Trop d’élèves ? Ou pas assez de moyens?

Alors, y-a-t-il trop de jeunes qui se précipitent vers les études supérieures en France ? Ou nos universités souffrent-elle avant tout d’un manque de moyens ? Le gouvernement prévoit des remises à niveau pour les candidats ne disposant pas des “attendus” nécessaires à la poursuite des études de leur choix (il faudra, par exemple, pouvoir justifier de compétences scientifiques pour rentrer en première année de médecine). Mais avec quel budget ? Pour Évelyne Barthou, professeur de sociologue à l'Université de Pau, le milliard d'euros supplémentaires promis par le gouvernement sur cinq ans ne suffira pas à répondre aux besoins de l’enseignement supérieur.

”On risque de fermer l’université aux jeunes issus des filières technologiques. Ils rencontrent certes souvent davantage de difficultés dans leurs études que les étudiants qui ont passé un baccalauréat général. Mais les parcours de réussite existent” affirme la professeure, qui redoute que la réforme entraîne un recul de la mixité sociale dans un système déjà profondément élitiste. L’année dernière, les enfants d'ouvriers représentaient seulement 12% des étudiants fréquentant l’université, alors qu'on estime qu'ils représentent 29% des 18-23 ans.

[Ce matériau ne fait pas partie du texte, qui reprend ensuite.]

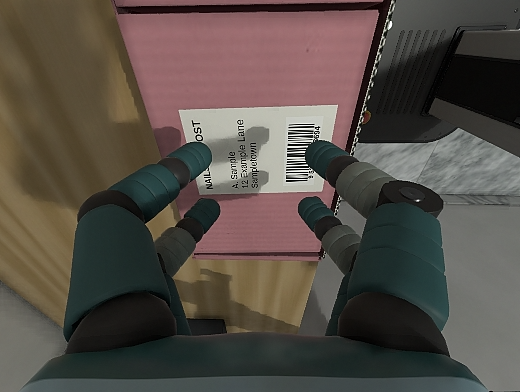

Évelyne Barthou dénonce la vision “utilitariste” de l’université promue par la réforme- comme si l’enseignement supérieur était uniquement destiné favoriser l’insertion professionnelle des jeunes-  là où elle y voit avant tout un lieu  "de partage du savoir, de rencontres, de maturation politique…"

 

Une sélection déjà profondément ancrée dans l’enseignement supérieur français

Les opposants à la réforme s’étonnent du relativement faible engouement suscité par le mouvement de protestation. Il faut dire que les précédentes tentatives d’introduire la sélection à l’université ont fait vivre leurs pires heures aux gouvernements en place en terme de contestation sociale : mai 68, puis, en 1986, l’assassinat de Malik Oussekine tabassé à mort par des CRS lors d’une des plus importantes manifestations qu’ait connu le pays depuis lors. "L’université ouverte à tous représente le dernier bastion du modèle éducatif égalitaire promu en France, sur le papier du moins. Elle mérite bien qu’on se batte pour la défendre !", poursuit ainsi Évelyne Barthou.

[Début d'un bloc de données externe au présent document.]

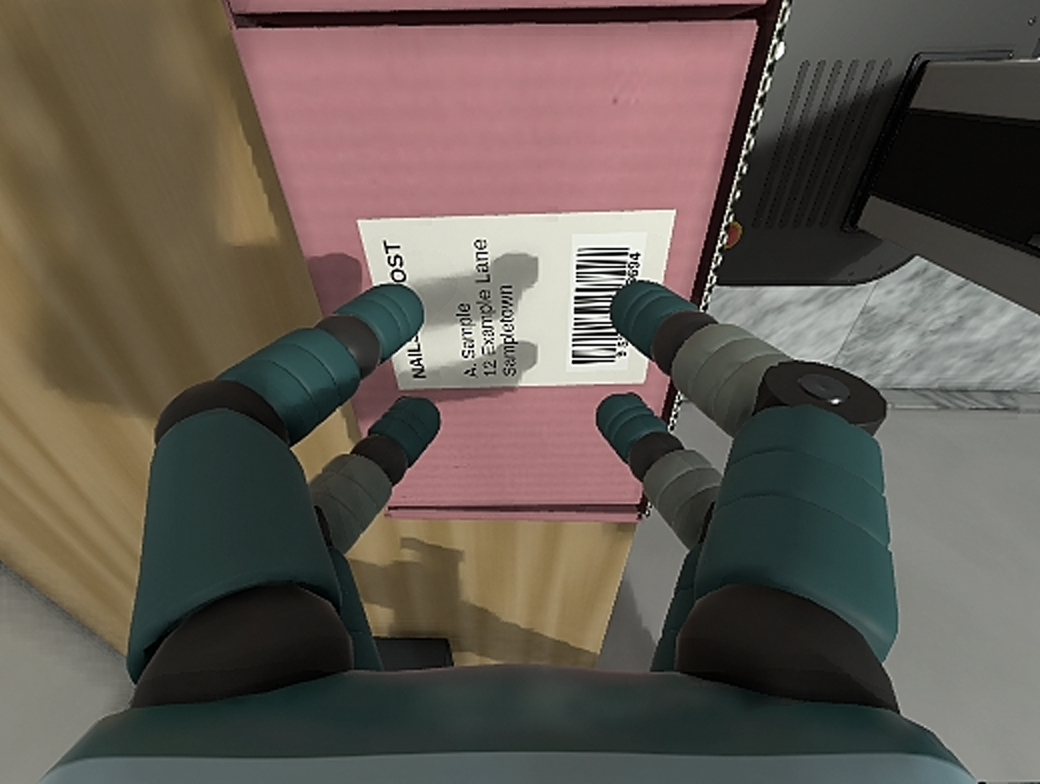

Le faible engouement pour ce combat en 2018 est peut-être dû à la grande hétérogénéité de l’enseignement supérieur en France, selon le chercheur Charles Nicolas. C’est une autre singularité majeure du système français : la dualité entre les universités et les grandes écoles accessibles sur concours où se forme une grande partie de l’élite. Certaines d’entre elles sont publiques et dispensent leurs étudiants de frais de scolarité, voire, les rémunèrent en tant que fonctionnaires stagiaires (ENA, Normale sup, Polytechnique). Mais les grandes écoles privées ou consulaires comme HEC, ainsi que certains grands établissements publics comme Sciences po ou les Écoles centrales fixent eux-mêmes le montant de leurs frais de scolarité en dehors de tout contrôle de l’Etat. Sans compter sur le patrimoine culturel nécessaire à la réussite des concours. La proportion d’enfants d’ouvriers varie entre 2 et 6% dans ces grandes écoles, et caracole à un petit 6,4% dans les classes préparatoires permettant d’y accéder...

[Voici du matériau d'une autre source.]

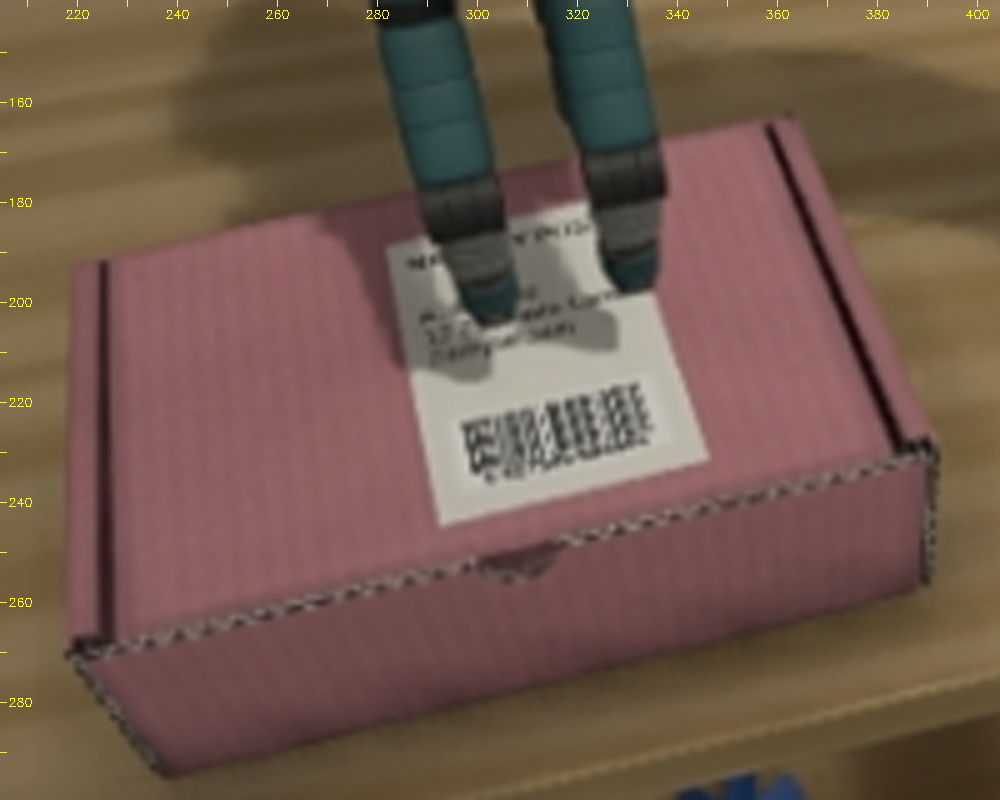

Ce qui explique peut-être qu’un pays comme le Royaume-Uni s’en tire mieux que la France en terme de lutte contre la reproduction sociale dans l’enseignement supérieur. Selon une enquête réalisée par Eurostat en 2011, 32% des descendants de parents peu diplômés ont fait des études outre-Manche, contre 23% en France, avec une moyenne de seulement 18% dans l’ensemble de l’Union européenne. Certes, une telle étude ne donnera peut-être pas les mêmes résultats dans 20 ans, alors que les frais universitaires britanniques ont triplé en 2012... "Mais malgré un système beaucoup plus inégalitaire sur le papier, avec des frais de scolarité extrêmement élevés, l’Etat garde la main sur l’ensemble de l’enseignement supérieur au Royaume-Uni, contrairement à la France où l’on ferme totalement les yeux sur ce qui se passe en dehors du secteur public de l’enseignement supérieur", poursuit Charles Nicolas. La partie cachée de l’iceberg, totalement absente du débat à l’heure actuelle.